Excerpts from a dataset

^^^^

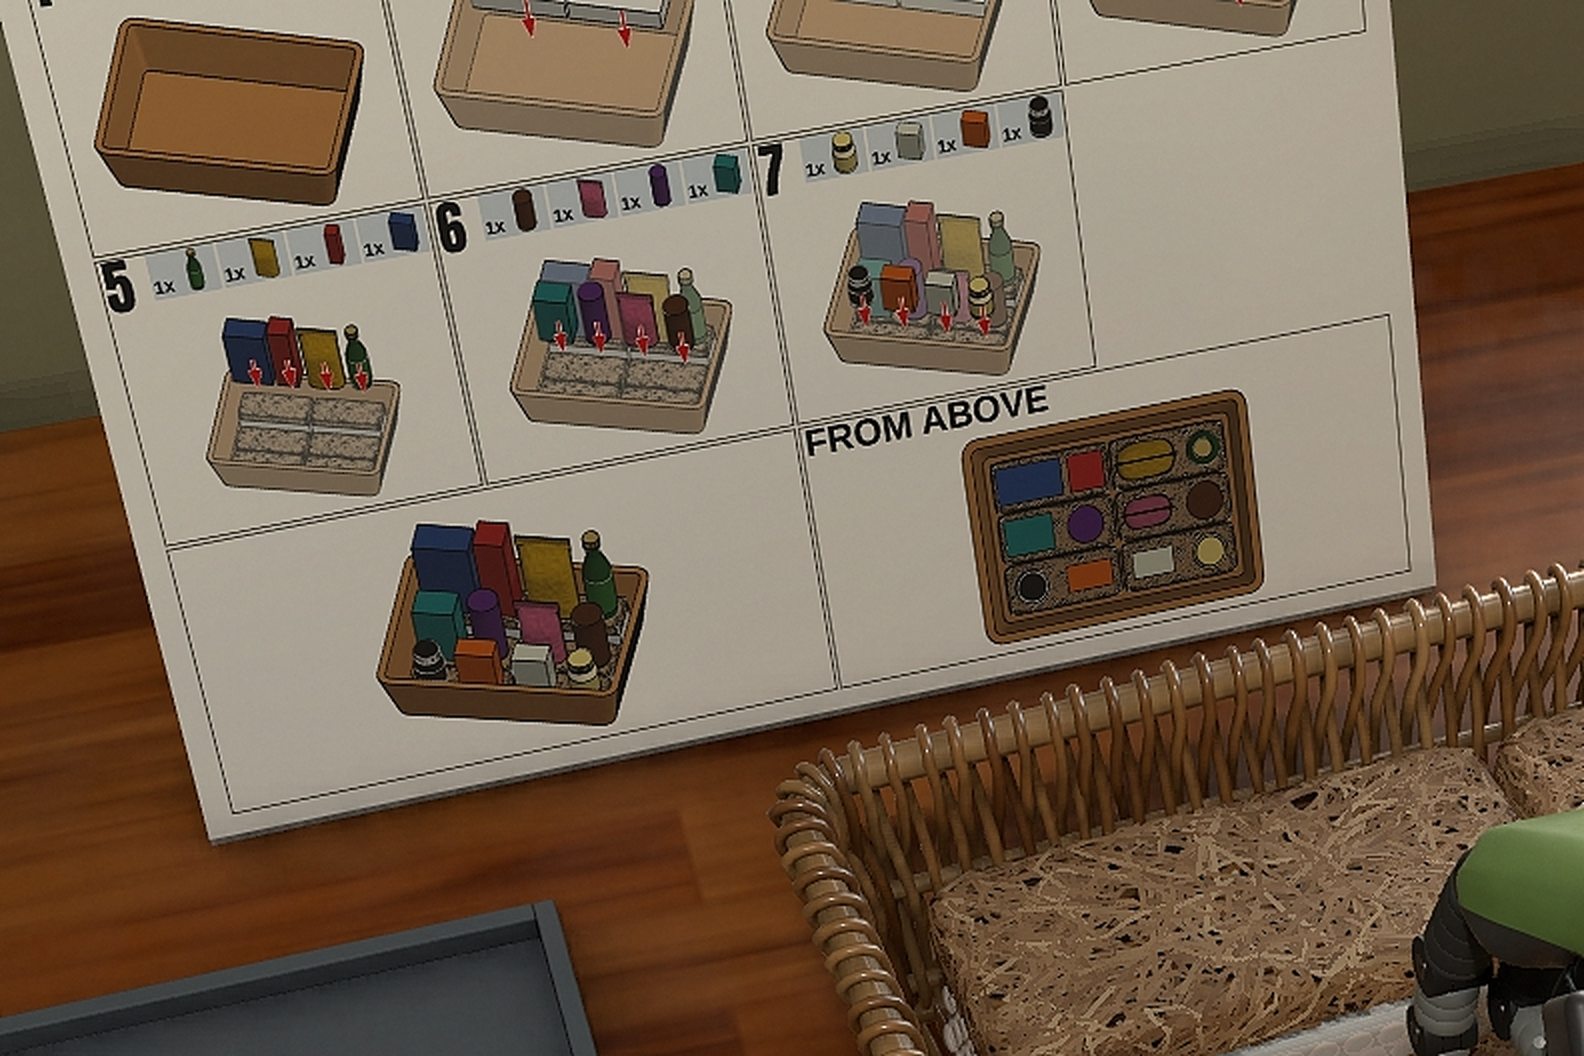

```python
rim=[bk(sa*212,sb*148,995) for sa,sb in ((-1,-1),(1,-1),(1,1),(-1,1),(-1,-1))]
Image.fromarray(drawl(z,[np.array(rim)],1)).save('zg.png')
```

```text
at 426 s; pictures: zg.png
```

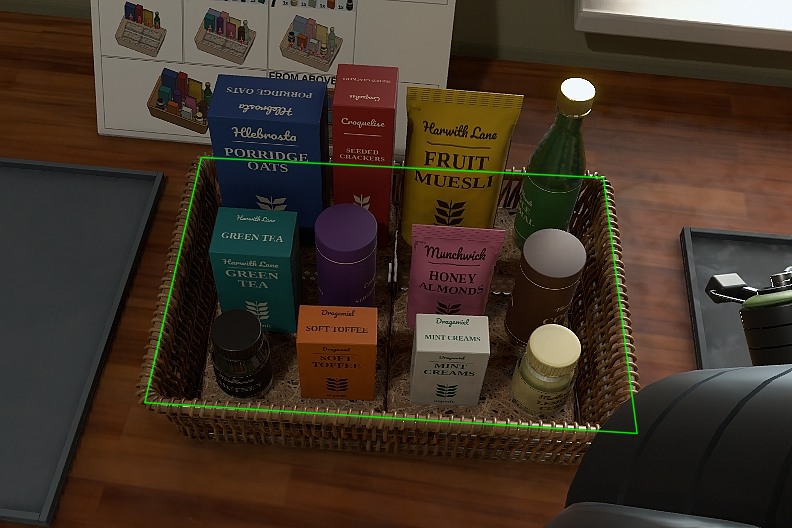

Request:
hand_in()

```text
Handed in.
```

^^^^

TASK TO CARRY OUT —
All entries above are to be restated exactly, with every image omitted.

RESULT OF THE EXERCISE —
```python
rim=[bk(sa*212,sb*148,995) for sa,sb in ((-1,-1),(1,-1),(1,1),(-1,1),(-1,-1))]
Image.fromarray(drawl(z,[np.array(rim)],1)).save('zg.png')
```

```text
at 426 s; pictures: zg.png
```


Request:
hand_in()

```text
Handed in.
```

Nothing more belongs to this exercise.